Tercero: fue pura modernidad, un motor indispensable para el arte contemporáneo norteamericano, que desde el arte abstracto amoldado a muchas otras influencias (desde el paisajismo al modernismo) no sólo hizo que la cultura de su país madurara por fin desde el realismo y la representación del siglo XIX hacia las vanguardias. Hubo un antes y un después de ella. Especialmente en los años 20 y 30 en los que cimentó su particular estilo lleno de escenas de Nueva York y naturaleza sometido a su particular visión. Fue esta época en la que O’Keeffe quedó fijada en el imaginario cultural de EEUU como la gran moderna, en lo personal, en lo artístico y en los valores propios que todos vieron en los cuadros sobre Nueva York. Pero también por uno de sus mentores, Arthur Wesley Dow, que desde sus clases en Virginia alentó el gran cambio en Norteamérica a través de sus alumnos, como la propia O’Keeffe.
O’Keefe y el paisaje urbano neoyorquino: Radiator Building (1927), Brooklyn Bridge (1949) y el mítico ‘Calle de Nueva York con Luna (1925).

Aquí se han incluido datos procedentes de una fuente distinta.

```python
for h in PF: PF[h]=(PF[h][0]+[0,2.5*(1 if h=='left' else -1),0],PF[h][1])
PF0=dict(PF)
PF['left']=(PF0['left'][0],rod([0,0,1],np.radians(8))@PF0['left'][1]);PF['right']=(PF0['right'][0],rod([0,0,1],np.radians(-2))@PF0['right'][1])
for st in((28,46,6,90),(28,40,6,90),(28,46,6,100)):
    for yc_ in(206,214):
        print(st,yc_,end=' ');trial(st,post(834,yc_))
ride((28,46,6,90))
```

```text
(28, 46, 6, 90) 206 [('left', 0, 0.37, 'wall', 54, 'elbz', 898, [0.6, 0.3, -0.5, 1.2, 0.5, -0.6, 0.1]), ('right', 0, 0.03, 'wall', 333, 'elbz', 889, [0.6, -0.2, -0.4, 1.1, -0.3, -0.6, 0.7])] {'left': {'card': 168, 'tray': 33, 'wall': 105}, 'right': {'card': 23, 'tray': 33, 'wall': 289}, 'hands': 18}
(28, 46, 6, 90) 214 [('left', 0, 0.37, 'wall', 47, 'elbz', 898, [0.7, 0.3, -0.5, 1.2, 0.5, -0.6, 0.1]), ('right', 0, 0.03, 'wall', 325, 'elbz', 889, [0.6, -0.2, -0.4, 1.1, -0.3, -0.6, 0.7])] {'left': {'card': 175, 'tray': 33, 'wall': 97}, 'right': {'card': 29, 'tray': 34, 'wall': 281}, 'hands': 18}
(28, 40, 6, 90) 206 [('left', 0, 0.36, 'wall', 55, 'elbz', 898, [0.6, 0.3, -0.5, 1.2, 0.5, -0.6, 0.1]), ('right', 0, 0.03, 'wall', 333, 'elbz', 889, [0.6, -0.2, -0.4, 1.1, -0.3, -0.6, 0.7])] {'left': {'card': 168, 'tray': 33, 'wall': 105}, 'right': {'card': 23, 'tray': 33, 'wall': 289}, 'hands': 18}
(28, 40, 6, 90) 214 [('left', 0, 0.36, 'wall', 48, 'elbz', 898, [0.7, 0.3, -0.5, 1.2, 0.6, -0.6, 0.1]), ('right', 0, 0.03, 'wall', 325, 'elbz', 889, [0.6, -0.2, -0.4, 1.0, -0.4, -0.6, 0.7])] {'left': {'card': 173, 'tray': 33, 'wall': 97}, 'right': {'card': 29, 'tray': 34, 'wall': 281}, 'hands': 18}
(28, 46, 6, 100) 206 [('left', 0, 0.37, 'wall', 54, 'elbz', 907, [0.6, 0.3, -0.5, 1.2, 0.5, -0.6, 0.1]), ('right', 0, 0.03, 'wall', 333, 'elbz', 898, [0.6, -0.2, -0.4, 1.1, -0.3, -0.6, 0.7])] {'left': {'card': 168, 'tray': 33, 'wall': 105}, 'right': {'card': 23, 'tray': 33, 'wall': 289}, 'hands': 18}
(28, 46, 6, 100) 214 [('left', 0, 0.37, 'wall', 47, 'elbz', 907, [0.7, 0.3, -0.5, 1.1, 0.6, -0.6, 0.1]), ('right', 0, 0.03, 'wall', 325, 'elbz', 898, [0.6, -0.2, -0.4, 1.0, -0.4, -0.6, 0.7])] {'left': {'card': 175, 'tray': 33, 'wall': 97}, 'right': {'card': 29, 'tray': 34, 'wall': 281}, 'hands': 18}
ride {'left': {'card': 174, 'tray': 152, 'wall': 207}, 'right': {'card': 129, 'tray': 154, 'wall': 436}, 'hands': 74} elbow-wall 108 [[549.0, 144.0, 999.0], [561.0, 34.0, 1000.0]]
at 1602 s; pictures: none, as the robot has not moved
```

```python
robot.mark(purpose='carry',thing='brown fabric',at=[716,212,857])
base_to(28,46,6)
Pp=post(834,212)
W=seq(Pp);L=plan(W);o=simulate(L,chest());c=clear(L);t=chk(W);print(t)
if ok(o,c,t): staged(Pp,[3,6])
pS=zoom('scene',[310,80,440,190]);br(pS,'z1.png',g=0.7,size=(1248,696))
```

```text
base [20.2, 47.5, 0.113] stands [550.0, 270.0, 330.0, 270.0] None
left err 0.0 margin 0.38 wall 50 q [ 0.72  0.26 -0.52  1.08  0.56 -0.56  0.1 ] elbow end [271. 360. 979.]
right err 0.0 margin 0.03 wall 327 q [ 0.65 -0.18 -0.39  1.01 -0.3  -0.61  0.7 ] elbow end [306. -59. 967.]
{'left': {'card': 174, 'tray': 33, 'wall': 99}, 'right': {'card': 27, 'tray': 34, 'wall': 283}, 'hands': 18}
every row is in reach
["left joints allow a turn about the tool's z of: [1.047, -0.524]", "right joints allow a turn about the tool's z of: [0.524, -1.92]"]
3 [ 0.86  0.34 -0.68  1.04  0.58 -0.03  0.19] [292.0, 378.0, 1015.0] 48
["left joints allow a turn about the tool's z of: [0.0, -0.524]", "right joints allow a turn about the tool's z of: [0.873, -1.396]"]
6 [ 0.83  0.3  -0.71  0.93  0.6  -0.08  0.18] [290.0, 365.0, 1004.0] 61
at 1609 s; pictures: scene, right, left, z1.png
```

La influencia del arte abstracto en su obra es determinante. La exposición retrospectiva dará buena cuenta de esa huella, de una corriente que O’Keeffe hizo suya hasta moldearla a su gusto. Parte de ese trabajo con Dow llegaría a manos de Stieglitz en 1916, año clave en la vida de la pintora: no sólo conoció al que sería su amigo, socio, amante, pareja y exhibidor a través de la galería ‘291’ de Nueva York, sino que fue la fecha (mes de abril) en el que la gran ciudad vio sus dibujos. Diez, concretamente. Su vida se movió durante algunos años entre la urbe y su trabajo como profesora en Texas, donde nacerían muchos de sus temas personales (cielo, amaneceres, naturaleza), que estarán presentes en la muestra del Thyssen-Bornemisza. El plan de trabajo es mostrar su carrera desde 1910 (cuando abrazó la abstracción) hasta la época de Nuevo México, fascinada por la cultural del suroeste y el poder desnudo de la naturaleza.

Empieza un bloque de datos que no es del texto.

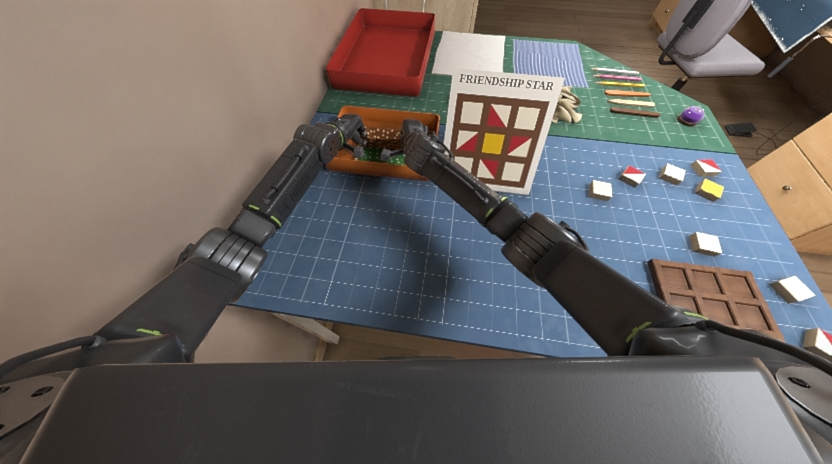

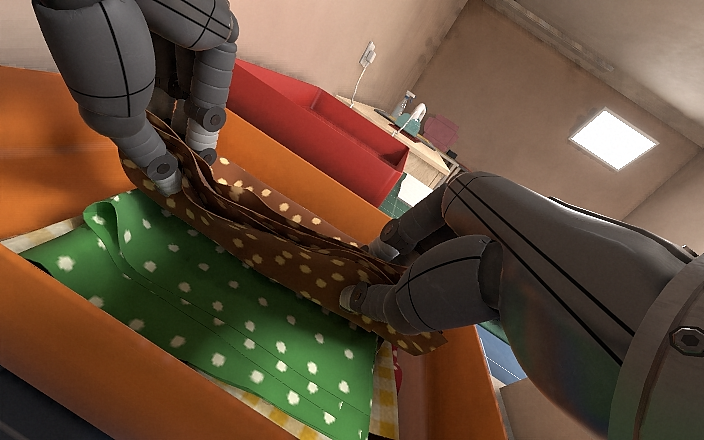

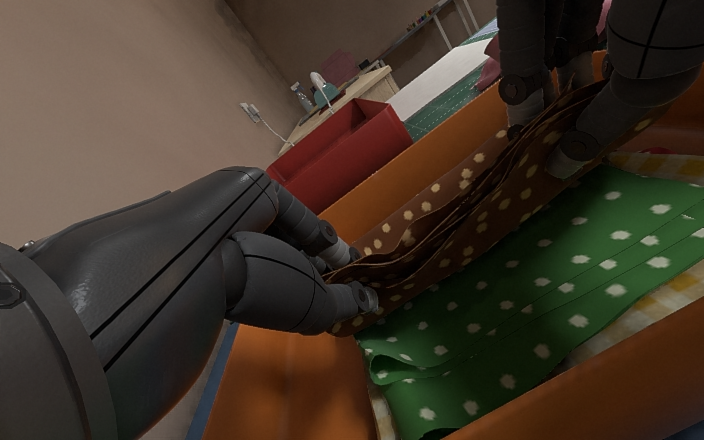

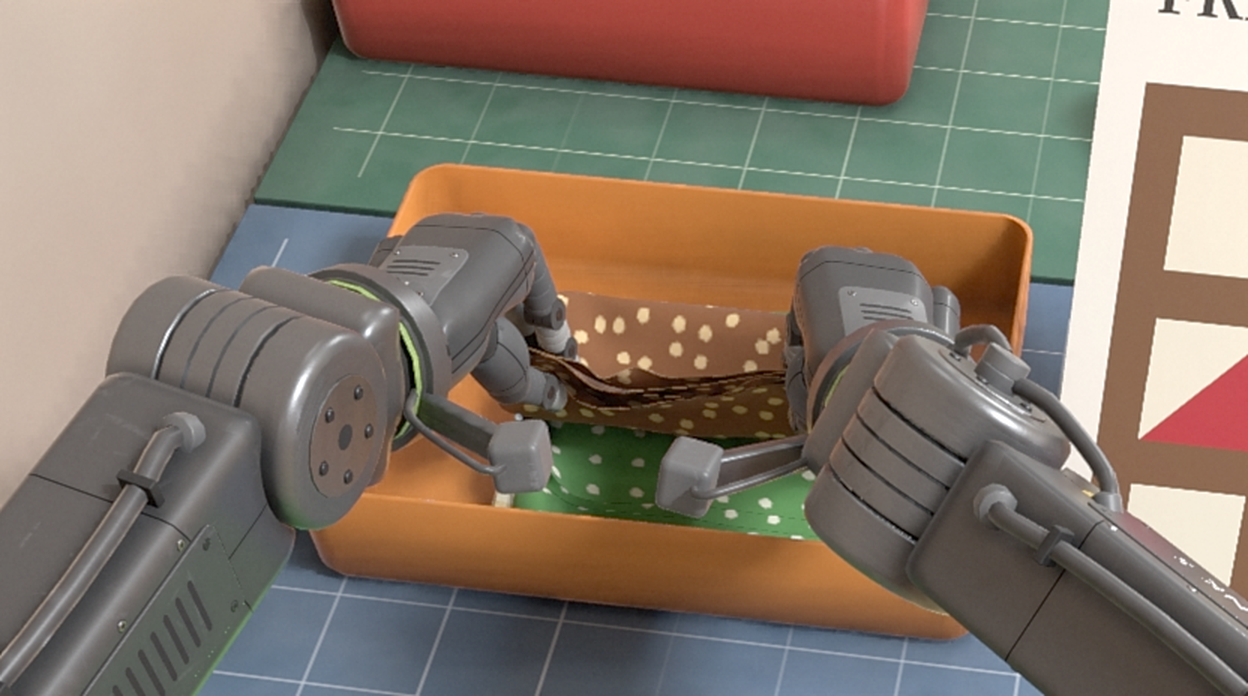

En los años 20 fundiría en un solo cuerpo creativo las diferentes líneas artísticas y vitales: se convierte en una locomotora capaz de unir abstracción, simbolismo, figuración, paisajismo urbano (a partir de las técnicas fotográficas que usaría incluso para sus pinturas sobre flores), pero también de vivir personalmente cómo deseó, una libertad extraña para la época, más propia de nuestro siglo que del suyo, en el que dio rienda suelta al erotismo en vida: bisexual, liberada de la monogamia y emparejada con Stieglitz, igual de abierto y bisexual que ella. De hecho el fotógrafo llegó a acumular hasta 350 fotografías de estudio de ella hasta finales de los años 30; Georgia fue su modelo, su amor y su objeto artístico y profesional, ya que Stieglitz financió su carrera artística en beneficio del arte y de ambos. No obstante, las continuas idas y venidas de Alfred le causarían cicatrices emocionales que corregiría con sus sucesivas escapadas hacia Nuevo México, donde encontraría ya en un viaje en 1934) su particular edén: Abiquiú, una localidad cercana a Ghost Ranch característica de este estado del Suroeste.
O’Keeffe y la vegetación: Black Iris (1926) y Grey line with black, blue and yellow (1923)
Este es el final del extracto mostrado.